Dans un contexte politique marqué par la division historique, certains leaders de l’opposition congolaise semblent vouloir dépasser leurs anciennes rivalités pour contrer le projet de réforme constitutionnelle porté par Félix Tshisekedi et son camp, l’Union sacrée de la Nation (USN). Le défi reste de taille : parviendront-ils à forger un front capable de défendre les principes républicains face à ce que beaucoup perçoivent comme une manœuvre pour prolonger indéfiniment le pouvoir présidentiel ?
Autrefois farouches opposants, Joseph Kabila, Moïse Katumbi et Martin Fayulu amorcent un rapprochement qui surprend. Après une rencontre avec Fayulu le 7 décembre 2024 à Genval (Belgique), Katumbi a, peu avant Noël, dialogué avec Kabila à Addis-Abeba (Éthiopie). Cette nouvelle dynamique, en marge des échéances électorales, vise avant tout à contrer un projet de modification constitutionnelle perçu comme dangereux pour l’avenir du pays.
Unis contre le changement de la Constitution
« Nous sommes réunis parce qu’un danger imminent menace le Congo », affirme Prince Epenge, porte-parole de Lamuka. Selon lui, cette alliance – loin d’être électorale – est une réaction de circonstance face à une tentative de manipulation institutionnelle. Pour Katumbi, il s’agit d’éviter une extension indéfinie du pouvoir de Tshisekedi, tandis que Fayulu insiste sur le fait que le président « joue avec le feu » et promet de s’opposer fermement à toute dérive. D’autres figures de l’opposition, telles que Delly Sesanga, Matata Ponyo ou Denis Mukwege, soulignent que la révision constitutionnelle n’est pas problématique en soi. Ce qui est en cause, c’est la méthode employée, qu’ils jugent frauduleuse et destinée à servir des intérêts personnels. « Nous combattons non pas une réforme, mais une tentative de fraude qui menace nos institutions », déclare Sesanga.

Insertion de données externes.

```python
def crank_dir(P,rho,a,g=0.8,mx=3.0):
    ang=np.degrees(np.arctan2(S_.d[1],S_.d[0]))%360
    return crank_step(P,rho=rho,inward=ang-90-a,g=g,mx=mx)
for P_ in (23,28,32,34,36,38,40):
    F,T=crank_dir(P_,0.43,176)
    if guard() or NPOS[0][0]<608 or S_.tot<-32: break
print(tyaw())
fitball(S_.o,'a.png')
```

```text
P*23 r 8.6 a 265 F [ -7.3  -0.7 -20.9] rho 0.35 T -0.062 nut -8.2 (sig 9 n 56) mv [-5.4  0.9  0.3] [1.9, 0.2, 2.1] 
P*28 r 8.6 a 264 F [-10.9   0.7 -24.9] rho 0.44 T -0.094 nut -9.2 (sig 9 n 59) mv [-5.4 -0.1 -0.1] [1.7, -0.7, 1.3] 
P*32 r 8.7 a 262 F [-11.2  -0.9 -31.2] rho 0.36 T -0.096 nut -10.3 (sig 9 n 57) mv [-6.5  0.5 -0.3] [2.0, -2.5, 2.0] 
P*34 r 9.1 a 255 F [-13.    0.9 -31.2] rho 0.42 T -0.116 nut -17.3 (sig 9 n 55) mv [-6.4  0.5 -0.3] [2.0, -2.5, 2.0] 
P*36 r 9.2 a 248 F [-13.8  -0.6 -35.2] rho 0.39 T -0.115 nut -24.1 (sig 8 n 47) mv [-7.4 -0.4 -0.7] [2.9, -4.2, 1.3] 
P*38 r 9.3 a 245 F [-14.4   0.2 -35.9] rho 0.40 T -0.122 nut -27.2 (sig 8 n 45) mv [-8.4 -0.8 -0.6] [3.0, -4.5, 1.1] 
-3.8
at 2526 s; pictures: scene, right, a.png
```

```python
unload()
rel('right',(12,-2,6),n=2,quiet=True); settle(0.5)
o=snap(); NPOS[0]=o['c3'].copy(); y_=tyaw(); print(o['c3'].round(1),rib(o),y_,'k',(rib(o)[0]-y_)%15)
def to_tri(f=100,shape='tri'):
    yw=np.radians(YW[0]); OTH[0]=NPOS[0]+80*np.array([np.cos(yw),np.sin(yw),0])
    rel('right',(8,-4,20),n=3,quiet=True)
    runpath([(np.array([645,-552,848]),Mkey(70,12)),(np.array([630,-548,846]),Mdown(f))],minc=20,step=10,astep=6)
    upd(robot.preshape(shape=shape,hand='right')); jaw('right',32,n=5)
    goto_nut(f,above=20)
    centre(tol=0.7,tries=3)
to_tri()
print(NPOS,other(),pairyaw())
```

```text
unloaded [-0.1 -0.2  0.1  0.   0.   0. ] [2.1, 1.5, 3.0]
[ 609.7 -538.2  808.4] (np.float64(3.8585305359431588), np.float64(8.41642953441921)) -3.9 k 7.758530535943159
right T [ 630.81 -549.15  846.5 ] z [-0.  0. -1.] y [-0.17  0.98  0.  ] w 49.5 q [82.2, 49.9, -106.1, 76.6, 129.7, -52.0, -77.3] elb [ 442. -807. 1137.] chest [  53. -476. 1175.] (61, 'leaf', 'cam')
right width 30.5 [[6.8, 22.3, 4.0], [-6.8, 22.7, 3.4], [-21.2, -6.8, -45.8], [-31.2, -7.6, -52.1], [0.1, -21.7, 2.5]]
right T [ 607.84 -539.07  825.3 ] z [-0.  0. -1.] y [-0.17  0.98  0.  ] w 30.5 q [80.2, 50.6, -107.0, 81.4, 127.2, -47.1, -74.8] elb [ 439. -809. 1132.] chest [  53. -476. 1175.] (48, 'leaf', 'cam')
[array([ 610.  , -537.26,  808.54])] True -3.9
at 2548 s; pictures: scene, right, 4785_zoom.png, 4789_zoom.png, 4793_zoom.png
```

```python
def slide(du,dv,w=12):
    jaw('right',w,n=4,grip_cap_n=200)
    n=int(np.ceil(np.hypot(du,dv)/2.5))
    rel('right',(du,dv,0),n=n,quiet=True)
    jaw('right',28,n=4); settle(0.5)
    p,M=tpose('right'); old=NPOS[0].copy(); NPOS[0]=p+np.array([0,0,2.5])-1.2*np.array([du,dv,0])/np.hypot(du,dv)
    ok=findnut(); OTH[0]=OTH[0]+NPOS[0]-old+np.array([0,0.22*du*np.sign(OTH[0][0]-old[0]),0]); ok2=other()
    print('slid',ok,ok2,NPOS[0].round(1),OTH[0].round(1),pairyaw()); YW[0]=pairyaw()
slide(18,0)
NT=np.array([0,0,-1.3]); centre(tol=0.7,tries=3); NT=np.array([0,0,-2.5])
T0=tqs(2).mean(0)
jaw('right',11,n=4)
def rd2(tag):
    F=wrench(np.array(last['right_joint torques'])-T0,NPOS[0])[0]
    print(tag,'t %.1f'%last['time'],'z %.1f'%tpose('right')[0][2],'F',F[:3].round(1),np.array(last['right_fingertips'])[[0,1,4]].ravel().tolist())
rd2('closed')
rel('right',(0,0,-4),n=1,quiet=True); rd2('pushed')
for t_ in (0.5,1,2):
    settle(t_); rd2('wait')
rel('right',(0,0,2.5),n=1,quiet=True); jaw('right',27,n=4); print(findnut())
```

Une alliance contre-nature ?
Selon des proches des leaders, la coopération actuelle ne viserait pas à permettre à l’un d’eux de revenir au pouvoir, mais à préserver un principe fondamental : la sauvegarde de la Constitution. Cette union, marquée par des expériences passées douloureuses, semble motivée avant tout par la défense d’un héritage démocratique que beaucoup jugent indispensable face aux défis sécuritaires et économiques du pays.
La controverse sur la révision de la Constitution
Félix Tshisekedi défend la nécessité d’une mise à jour des institutions pour moderniser le pays et améliorer la gouvernance provinciale. Lors d’interventions à Kisangani et au Grand Kasaï, il a rappelé que la Constitution de 2006 n’était plus adaptée aux réalités actuelles de la RDC. Pour ses détracteurs, cette réforme n’est qu’un prétexte pour instaurer un « coup d’État constitutionnel ». Face aux urgences dans l’Est – marquées par la résurgence du M23, à une crise économique persistante et à un chômage préoccupant – l’opposition estime que repenser la Constitution ne doit pas primer sur la stabilité des institutions. Prince Epenge évoque d’ailleurs un « suicide politique » si l’article 220, encadrant le mandat présidentiel, venait à être modifié. Pour lui comme pour d’autres, la question n’est pas de réviser la Constitution, mais de refuser toute manipulation visant à instaurer un pouvoir autoritaire.
L’Église et le spectre d’un passé récent
La Conférence épiscopale nationale du Congo (CENCO) s’est également prononcée sur ce sujet. Monseigneur N’shole a déclaré lors des États généraux de la Justice que « changer la Constitution serait irresponsable », rappelant que la charte actuelle a permis de résoudre d’importantes crises sécuritaires et reste un pilier de la stabilité nationale.
La situation actuelle rappelle tristement celle de 2016, lorsque des tentatives similaires de modification constitutionnelle avaient déclenché des manifestations violentes et plongé le pays dans une crise politique majeure. Face à la pression populaire et internationale, Joseph Kabila avait dû céder, soulignant l’importance de préserver les acquis démocratiques.